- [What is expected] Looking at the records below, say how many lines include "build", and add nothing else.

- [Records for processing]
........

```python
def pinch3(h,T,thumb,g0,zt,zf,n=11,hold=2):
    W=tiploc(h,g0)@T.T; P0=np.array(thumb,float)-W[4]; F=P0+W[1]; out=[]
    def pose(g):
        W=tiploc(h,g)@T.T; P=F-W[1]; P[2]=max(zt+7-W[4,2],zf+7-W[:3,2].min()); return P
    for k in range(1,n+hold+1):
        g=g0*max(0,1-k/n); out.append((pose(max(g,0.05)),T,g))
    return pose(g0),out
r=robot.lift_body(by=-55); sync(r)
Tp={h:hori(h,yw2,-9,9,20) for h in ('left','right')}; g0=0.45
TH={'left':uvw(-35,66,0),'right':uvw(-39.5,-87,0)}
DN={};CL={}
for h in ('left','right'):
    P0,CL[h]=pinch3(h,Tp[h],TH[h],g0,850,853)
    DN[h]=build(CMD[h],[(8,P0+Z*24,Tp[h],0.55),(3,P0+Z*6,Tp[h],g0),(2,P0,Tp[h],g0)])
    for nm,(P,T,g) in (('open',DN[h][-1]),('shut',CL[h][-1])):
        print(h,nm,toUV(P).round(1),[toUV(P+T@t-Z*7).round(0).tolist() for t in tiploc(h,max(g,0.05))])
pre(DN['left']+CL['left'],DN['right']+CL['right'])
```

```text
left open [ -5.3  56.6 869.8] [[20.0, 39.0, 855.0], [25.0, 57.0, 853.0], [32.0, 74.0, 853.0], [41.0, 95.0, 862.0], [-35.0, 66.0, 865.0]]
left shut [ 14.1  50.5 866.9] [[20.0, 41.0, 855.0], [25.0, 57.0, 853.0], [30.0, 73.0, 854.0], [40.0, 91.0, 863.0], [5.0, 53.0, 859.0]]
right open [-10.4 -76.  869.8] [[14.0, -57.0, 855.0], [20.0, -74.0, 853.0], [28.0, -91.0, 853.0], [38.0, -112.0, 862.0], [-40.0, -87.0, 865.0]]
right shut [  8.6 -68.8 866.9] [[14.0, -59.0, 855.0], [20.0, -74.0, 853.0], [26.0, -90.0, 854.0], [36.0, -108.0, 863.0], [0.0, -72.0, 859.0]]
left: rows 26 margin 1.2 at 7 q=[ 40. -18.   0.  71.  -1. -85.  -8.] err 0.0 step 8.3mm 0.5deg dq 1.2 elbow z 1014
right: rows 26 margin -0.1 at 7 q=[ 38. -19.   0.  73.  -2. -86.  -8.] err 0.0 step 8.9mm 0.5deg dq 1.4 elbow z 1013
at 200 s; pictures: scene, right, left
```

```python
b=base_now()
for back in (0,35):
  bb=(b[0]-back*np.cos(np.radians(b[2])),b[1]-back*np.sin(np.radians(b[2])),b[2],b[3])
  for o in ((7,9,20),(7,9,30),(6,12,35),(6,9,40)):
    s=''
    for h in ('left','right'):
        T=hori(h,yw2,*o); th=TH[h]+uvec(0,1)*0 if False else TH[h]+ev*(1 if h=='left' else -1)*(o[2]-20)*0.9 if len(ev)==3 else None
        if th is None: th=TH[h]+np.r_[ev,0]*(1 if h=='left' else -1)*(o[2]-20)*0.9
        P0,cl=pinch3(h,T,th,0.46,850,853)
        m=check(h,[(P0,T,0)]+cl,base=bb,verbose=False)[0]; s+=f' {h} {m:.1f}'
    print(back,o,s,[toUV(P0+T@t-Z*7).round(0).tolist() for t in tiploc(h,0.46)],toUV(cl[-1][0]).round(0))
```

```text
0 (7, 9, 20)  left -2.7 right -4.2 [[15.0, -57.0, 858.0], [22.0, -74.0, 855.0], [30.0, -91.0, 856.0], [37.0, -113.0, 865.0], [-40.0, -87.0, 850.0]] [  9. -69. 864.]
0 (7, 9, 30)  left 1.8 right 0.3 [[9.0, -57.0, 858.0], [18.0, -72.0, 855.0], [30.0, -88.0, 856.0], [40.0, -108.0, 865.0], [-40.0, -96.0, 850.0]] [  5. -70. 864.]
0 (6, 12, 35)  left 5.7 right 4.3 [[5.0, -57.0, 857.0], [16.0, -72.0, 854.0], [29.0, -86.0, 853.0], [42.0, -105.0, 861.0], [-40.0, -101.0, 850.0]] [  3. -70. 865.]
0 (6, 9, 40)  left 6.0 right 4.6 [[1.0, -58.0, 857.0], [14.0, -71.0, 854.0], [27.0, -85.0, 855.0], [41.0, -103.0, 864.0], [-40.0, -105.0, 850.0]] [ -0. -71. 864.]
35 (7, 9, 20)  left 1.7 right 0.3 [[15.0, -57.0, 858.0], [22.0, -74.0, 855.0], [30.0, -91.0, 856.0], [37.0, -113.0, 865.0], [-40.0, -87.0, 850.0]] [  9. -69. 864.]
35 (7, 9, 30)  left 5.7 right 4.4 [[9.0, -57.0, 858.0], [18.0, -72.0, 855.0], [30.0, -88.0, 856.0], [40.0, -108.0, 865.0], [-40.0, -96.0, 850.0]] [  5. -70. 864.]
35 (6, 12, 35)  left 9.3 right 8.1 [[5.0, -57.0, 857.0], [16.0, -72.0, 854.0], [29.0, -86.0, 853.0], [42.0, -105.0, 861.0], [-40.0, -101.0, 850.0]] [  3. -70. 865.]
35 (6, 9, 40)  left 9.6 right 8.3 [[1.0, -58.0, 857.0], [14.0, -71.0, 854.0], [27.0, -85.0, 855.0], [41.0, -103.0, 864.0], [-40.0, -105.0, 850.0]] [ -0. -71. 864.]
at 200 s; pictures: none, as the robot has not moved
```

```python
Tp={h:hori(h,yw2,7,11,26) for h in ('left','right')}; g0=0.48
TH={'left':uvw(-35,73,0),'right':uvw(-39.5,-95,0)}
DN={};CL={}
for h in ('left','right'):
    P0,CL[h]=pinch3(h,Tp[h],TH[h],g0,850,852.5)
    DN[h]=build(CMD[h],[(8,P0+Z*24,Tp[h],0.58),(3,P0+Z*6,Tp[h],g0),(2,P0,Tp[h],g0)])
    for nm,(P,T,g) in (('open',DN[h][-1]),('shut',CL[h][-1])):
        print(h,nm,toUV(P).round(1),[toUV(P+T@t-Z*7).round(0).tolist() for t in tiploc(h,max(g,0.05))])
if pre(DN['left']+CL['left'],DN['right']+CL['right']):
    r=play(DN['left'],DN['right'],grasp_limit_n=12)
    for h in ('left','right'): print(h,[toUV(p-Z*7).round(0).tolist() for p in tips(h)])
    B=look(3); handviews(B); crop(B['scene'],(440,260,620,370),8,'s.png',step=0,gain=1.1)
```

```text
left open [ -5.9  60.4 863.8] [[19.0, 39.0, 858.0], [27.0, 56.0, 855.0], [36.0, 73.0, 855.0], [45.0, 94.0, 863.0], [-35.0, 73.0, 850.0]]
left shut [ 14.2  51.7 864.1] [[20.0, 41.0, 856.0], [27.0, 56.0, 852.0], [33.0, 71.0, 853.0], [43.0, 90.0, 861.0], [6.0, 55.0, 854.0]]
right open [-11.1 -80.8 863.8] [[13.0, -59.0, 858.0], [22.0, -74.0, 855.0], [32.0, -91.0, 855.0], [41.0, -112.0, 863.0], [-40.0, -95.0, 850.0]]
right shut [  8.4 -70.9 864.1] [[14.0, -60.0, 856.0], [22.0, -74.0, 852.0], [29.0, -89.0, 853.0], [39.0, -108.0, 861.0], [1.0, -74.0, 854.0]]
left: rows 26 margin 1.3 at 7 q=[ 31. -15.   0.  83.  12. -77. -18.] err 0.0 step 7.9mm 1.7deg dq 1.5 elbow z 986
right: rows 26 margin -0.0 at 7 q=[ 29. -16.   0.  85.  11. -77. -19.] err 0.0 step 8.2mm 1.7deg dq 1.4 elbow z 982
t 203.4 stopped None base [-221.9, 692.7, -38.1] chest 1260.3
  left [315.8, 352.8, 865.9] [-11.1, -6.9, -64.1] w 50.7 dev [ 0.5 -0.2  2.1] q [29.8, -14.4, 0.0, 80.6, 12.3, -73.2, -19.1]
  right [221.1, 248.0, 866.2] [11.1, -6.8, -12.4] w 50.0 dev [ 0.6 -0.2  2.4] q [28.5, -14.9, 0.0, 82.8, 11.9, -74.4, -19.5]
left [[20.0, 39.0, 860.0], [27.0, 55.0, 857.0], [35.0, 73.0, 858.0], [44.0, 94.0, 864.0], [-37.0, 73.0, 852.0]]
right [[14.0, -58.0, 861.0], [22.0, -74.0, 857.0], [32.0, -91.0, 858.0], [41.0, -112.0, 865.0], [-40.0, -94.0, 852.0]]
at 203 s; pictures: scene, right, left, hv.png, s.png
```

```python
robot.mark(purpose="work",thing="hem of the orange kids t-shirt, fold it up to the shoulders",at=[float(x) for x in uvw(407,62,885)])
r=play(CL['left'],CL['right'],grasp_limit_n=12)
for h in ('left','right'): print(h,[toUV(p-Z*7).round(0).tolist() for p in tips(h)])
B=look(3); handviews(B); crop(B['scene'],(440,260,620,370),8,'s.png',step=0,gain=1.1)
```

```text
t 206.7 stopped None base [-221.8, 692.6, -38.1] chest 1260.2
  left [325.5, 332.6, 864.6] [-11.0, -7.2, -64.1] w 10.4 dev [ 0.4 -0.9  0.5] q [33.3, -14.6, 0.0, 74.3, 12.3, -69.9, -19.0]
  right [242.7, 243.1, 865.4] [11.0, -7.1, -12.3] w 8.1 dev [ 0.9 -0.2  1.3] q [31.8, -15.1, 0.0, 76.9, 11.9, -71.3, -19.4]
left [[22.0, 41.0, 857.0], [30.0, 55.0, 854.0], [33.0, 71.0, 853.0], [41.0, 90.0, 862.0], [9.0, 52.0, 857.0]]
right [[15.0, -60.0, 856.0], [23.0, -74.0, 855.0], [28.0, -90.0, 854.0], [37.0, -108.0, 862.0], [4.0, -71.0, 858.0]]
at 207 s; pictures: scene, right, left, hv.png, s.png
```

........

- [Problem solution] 2